Well, take heart, gentle reaper: There is plenty that can be done with all that red, green, and gold bounty. This year is shaping up to be a bumper-buster at Devotay Gardens, so I thought I’d share what we’re going to be doing and how you can do it at home.
Yes, You Can
After we’ve sold all we can fresh, it’s time for the “puttin’ up.” There are three main ways to preserve tomatoes, each requiring varying levels of time, expertise, and equipment.
We have plenty of help at the restaurant, but for the home cook, the most enjoyable way to go about any or all of these methods is to create your own kitchen crew by inviting a few of your fellow gardeners over for a Saturday afternoon of canning, freezing, and drying. If everybody brings their own excess and then works together on all the preparation, the time goes much faster and more pleasurably. In addition, you will have included the most important ingredient: love.

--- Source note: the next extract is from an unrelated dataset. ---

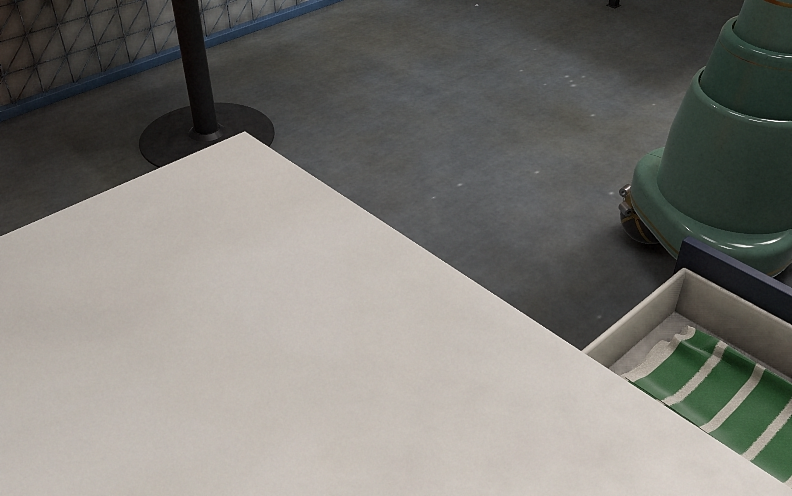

Well, there is one other thing that might be a little more important to the finished product: sanitation. Everything must be scrupulously clean and sterile. Also, accomplishing the correct acid balance will help protect the tomatoes’ flavor as well as preserving them. Use 2 tablespoons of lemon juice or 1/2 teaspoon of citric acid per quart of canned tomatoes. Always follow the instructions that come with your canning equipment, or turn to the old standby, The Joy of Cooking, for information on how to can safely. Do it right: Nothing ruins a February summer-in-a-can pasta dinner like botulism.
Cut and Dried
Another great way to preserve tomatoes is to dry them. Sun-dried tomatoes are a staple in my kitchens, both at home and at the restaurant. While they do take a lot of time, they require very little active participation. All you need is a few pieces of equipment and a safe, sunny spot away from critters like dogs or coons.

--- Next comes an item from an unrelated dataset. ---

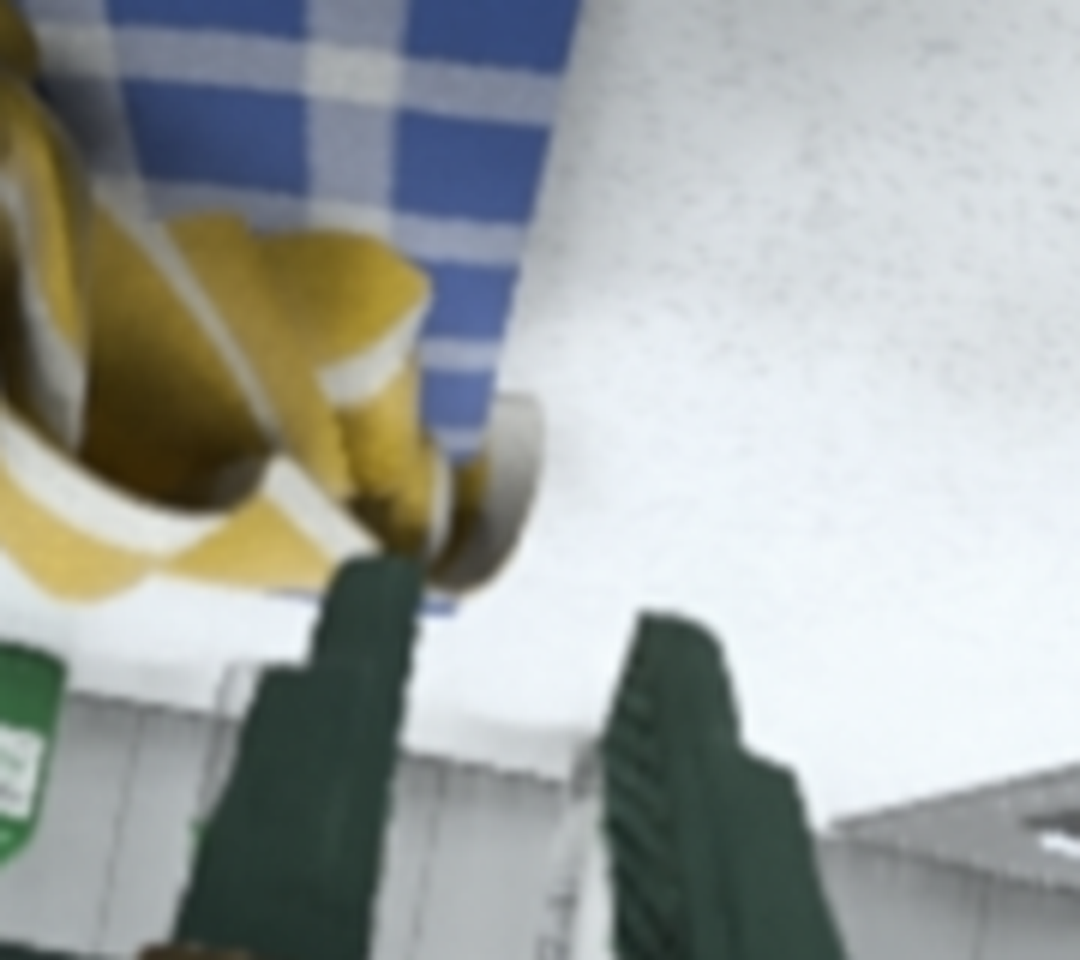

Most people choose Roma tomatoes for drying, but any tomato will do. Core the tomatoes using a tomato shark, a handy gadget that is like a scoop with teeth, available at any kitchen store. Split the tomatoes in half lengthwise, gently squeeze out the seeds and water, and lay the tomatoes on a framed screen. An old window screen will do, as long as it is clean. Lightly salt the tomatoes, and then add some chopped fresh herb like rosemary, oregano or basil, and sugar if desired. Cover with cheesecloth or another screen, being careful that the top one does not come into contact with the tomatoes. Set them out in a sunny but protected spot; often a deck or a rooftop works well. They may take anywhere from 4 days to 2 weeks, but they are worth it. Remember to bring them inside each night so that the dew does not spoil them.

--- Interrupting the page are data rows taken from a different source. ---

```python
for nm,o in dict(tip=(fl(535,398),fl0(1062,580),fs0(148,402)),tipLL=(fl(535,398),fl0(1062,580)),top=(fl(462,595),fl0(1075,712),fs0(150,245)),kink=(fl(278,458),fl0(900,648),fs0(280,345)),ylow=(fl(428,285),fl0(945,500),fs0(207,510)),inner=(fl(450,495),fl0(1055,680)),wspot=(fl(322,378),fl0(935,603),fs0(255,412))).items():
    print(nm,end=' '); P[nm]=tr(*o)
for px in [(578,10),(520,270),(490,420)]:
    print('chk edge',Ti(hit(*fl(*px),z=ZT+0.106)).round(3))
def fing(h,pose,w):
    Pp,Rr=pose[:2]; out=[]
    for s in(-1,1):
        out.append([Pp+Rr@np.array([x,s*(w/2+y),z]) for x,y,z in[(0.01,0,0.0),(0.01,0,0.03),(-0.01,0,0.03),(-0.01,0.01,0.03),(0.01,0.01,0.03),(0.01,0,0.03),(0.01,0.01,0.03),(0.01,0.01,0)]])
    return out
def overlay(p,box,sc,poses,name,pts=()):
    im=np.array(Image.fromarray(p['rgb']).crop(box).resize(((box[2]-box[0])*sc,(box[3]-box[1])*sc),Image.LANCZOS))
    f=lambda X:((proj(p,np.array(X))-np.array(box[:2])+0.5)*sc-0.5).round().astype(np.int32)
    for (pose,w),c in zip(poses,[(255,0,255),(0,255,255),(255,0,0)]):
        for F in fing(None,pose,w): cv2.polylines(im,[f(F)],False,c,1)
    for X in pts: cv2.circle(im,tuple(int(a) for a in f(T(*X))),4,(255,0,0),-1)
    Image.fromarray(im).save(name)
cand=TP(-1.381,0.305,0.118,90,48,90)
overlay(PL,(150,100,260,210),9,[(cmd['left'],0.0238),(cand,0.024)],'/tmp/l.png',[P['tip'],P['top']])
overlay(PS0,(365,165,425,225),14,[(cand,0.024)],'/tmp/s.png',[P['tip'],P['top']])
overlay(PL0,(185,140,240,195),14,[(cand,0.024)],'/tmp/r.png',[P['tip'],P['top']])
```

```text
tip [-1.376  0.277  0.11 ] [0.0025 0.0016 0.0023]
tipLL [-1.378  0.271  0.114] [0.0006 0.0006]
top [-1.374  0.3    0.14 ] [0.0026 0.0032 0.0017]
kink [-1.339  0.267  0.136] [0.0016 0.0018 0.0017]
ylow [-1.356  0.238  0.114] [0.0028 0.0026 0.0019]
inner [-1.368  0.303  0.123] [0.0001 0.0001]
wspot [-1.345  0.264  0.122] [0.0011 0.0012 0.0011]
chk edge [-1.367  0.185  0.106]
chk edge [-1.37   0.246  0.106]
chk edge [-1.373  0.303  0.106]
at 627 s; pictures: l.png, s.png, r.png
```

OK, looking for the shortcut? Tomatoes can be dried in your oven overnight on the lowest setting or just with the pilot light burning. Core and cut them as before and lay them on a parchment-covered sheet pan. Add salt and herbs and place in the oven on very low overnight. These dried tomatoes do not have quite the same character as their more traditional sun-dried siblings, but they are quite good nonetheless.
Another great way to use a multitude of tomatoes is to make and freeze a big batch of traditional tomato sauce. To begin, you must peel all your tomatoes. This is done by coring them with the aforementioned “shark,” then plunging them, a few at a time, into boiling salted water for 30 to 45 seconds. Remove them immediately and “shock” them by immediately plunging them into ice water until they are cold enough to handle. Repeat this with all the tomatoes. The skin will loosen and be easy to remove with your hands or a paring knife. Crush these skinned tomatoes into a bowl by squeezing them with your hands. This whole process can be messy, but it is fun if you get a group of friends working together.
Traditional Tomato Sauce (for freezing)
2 red onions, minced
8 garlic cloves, minced
1/4 cup fresh chopped thyme
1 carrot, grated
Olive oil to cover bottom of a large saucepot
Sauté onions, garlic, thyme, and carrot in olive oil over medium heat in a large saucepot until tender, being careful not to let the mixture brown. Add the tomatoes and stir, bring to a simmer, and stir frequently over medium-low heat for at least an hour, or until the consistency is like a loose oatmeal. Cool completely, then freeze in well-labeled Ziploc bags. Note the lack of salt: You don’t want to salt it until you are ready to use it. The salt may taste great at that moment, but once you thaw, heat, and reduce this sauce to use in your favorite recipe, it would become too salty.
If after all this, you still have tomatoes left, bring them to me. I can never get enough.